"Ingin mengenal dunia? Baca! Ingin dikenal dunia? Nulis!"

"Welcome to Dunia Zulfhania".

Wednesday, October 17, 2012

Bukan Dia, Tapi Aku (#1)

Bagiku, sahabat adalah segala-galanya. Apakah kamu setuju?


Aku yakin kamu pasti setuju. Tapi, mungkin bukan diperuntukkan untukku, melainkan mereka, orang-orang terdekatmu yang selalu berada di dekatmu.


Lalu, apakah aku tidak termasuk ke dalamnya?

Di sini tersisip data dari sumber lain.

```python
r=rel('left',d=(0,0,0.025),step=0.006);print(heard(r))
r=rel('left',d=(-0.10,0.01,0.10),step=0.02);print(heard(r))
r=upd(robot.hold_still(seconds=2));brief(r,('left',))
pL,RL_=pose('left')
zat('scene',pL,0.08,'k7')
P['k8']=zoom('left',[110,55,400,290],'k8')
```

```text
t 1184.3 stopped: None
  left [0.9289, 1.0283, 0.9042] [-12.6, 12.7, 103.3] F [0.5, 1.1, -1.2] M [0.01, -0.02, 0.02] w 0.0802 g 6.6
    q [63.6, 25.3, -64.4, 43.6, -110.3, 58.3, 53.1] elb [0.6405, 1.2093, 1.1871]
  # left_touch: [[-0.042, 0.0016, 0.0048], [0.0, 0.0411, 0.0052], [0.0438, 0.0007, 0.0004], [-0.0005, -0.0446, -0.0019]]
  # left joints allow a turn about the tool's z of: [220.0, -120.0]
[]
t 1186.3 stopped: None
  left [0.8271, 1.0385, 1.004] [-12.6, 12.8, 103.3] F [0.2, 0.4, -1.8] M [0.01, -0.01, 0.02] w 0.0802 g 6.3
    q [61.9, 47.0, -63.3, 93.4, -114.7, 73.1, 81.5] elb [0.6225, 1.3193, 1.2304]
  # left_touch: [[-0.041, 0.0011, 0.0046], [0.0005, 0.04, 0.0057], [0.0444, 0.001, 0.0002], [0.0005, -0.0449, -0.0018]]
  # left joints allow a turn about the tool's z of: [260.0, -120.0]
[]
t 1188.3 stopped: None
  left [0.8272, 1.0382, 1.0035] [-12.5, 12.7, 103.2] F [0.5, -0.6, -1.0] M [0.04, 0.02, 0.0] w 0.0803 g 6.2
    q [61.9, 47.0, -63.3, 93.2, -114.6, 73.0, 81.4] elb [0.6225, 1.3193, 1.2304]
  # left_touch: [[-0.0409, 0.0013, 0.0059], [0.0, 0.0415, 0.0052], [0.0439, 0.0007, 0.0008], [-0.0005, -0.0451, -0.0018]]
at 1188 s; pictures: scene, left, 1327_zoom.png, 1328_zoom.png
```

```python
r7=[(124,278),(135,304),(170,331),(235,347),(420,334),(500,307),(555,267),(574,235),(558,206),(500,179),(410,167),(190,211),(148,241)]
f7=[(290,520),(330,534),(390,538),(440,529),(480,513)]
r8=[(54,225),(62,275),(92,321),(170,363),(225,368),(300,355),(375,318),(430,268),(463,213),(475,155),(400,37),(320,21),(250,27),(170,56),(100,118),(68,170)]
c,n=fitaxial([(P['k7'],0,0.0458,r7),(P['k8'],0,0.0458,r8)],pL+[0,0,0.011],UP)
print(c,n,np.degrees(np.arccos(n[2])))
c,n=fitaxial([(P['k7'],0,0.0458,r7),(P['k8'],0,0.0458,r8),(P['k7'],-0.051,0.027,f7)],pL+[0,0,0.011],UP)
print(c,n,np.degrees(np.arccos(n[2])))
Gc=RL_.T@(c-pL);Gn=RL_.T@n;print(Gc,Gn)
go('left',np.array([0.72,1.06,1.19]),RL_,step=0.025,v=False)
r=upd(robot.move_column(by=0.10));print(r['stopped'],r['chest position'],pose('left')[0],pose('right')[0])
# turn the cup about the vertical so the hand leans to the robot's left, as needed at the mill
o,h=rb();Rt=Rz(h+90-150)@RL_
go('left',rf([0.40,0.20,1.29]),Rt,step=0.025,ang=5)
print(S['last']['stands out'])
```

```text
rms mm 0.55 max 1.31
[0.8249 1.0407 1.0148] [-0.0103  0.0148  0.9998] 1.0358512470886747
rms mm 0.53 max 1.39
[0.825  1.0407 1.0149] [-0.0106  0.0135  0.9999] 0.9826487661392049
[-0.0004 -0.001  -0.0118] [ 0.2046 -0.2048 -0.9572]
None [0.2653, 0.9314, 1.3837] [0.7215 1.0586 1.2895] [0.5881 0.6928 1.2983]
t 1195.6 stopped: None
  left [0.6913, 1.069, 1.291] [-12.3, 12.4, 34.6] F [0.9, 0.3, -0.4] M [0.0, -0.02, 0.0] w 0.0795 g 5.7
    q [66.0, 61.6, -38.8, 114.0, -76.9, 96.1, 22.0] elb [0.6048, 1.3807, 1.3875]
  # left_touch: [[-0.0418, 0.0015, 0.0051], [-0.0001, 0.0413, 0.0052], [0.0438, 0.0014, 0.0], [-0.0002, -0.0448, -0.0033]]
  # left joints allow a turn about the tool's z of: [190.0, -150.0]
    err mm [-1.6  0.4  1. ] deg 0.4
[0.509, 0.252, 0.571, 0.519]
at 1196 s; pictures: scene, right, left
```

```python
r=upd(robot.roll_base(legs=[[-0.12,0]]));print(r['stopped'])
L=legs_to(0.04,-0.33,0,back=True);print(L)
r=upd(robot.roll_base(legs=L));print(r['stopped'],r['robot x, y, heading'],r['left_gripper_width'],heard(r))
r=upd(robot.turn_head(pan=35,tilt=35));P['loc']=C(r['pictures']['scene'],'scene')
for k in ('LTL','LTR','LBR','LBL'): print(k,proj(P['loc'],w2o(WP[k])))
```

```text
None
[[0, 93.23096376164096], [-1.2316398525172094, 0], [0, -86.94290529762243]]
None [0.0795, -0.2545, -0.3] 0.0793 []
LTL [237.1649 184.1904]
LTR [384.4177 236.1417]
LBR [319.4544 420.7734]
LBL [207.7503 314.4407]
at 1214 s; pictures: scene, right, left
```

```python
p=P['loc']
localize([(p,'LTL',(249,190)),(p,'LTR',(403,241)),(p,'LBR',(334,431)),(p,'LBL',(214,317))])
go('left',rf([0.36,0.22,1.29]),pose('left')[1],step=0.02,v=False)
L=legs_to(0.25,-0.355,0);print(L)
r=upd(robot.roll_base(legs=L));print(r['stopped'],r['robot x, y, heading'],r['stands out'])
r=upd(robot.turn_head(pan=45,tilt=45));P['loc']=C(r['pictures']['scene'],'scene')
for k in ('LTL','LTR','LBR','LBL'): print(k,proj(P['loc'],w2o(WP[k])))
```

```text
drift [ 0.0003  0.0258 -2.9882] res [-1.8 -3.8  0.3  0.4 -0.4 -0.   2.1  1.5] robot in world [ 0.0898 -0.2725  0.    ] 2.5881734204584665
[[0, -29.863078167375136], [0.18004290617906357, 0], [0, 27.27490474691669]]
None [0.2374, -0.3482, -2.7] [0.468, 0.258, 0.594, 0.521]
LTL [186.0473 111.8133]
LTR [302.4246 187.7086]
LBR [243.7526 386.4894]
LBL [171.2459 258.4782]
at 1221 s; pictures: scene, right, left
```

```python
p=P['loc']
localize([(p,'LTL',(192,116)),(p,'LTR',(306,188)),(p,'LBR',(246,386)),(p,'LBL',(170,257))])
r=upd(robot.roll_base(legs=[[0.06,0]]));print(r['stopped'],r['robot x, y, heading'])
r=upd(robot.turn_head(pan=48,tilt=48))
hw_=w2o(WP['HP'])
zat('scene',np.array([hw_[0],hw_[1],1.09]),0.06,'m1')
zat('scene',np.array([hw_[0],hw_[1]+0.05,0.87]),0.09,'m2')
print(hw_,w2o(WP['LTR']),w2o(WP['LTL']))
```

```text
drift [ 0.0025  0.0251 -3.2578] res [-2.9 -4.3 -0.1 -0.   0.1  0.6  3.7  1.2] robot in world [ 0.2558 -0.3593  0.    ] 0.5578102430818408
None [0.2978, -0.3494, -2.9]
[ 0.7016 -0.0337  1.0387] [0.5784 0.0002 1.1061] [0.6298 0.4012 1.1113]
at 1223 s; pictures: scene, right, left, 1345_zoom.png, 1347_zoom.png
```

Sebagaimana aku juga selalu berada di dekatmu seperti mereka. Entahlah.


Tapi yang kurasa, aku hanya bersahabat denganmu sendirian.


Sungguh, sama sekali aku tidak memiliki pemikiran seperti itu. Bahkan sama sekali tidak menginginkannya. Bagiku, kamu adalah sahabatku, dan aku adalah sahabatmu. Seperti apa dari arti kata "sahabat", aku dan kamu selalu bersama dan selalu menyediakan ruang dan waktu untuk berbagi suara hati.


Namun, kini sudah berubah. Dan tak lagi sama.


Aku hanya merasa bahwa hanya aku sendiri yang menganggapmu sahabat, tapi kamu tidak.


Semuanya bermula dari pelajaran kesenian.



Pagi itu, langit tak secerah biasanya. Gelap sedang menyelimutinya, seakan enggan untuk menampakkan cahaya. Langit memang belum menangis, tapi dia sedang bersedih. Sama seperti hatiku, yang sedang bersedih. Gelap tak bercahaya. Kemudian kamu datang.


Pada pagi yang tak bersahabat itu, kamu menyediakan ruang dan waktu untukku berbagi. Dan aku bercerita tentang dia, seseorang yang tanpa sadar telah aku kagumi.


Dia, bukanlah seseorang yang biasa. Dia berbeda, tidak seperti yang lain. Dia baik, tentu saja. Dan dia, yang entah sejak kapan telah berhasil memikat hatiku. Dia adalah seorang lelaki yang kini dekat denganku.


Kamu mendengarkanku. Kamu dengan sabar menungguku selesai bercerita tentang dia. Dan ketika aku mengakhiri cerita dengan menyeka airmata yang mengalir di kedua belah pipiku, dengan tenangnya kamu berkata, "Laki-laki memang begitu. Cuma bisa harkosin perempuan aja."


Aku hanya mengangguk. Namun, dalam hati kecilku aku berteriak 'tidak'. Tidak! Dia tidak begitu! Dia bukan lelaki yang dengan mudahnya memberi harapan kosong pada perempuan. Dia bukan lelaki yang seperti itu. Dia berbeda. Dia lelaki yang baik.


Kemudian bel masuk berbunyi. Guru kesenian datang memasuki kelas.


Hatiku masih bergemuruh ketika pelajaran berlangsung. Antara mengiyakan dan mentidakbenarkan perkataanmu tadi. Hatiku semakin gelap.


"Jangan terlalu dipikirkan! Ada hal yang lebih penting yang harus dipikirkan daripada memikirkan Kinan." Kamu kembali menambahkan.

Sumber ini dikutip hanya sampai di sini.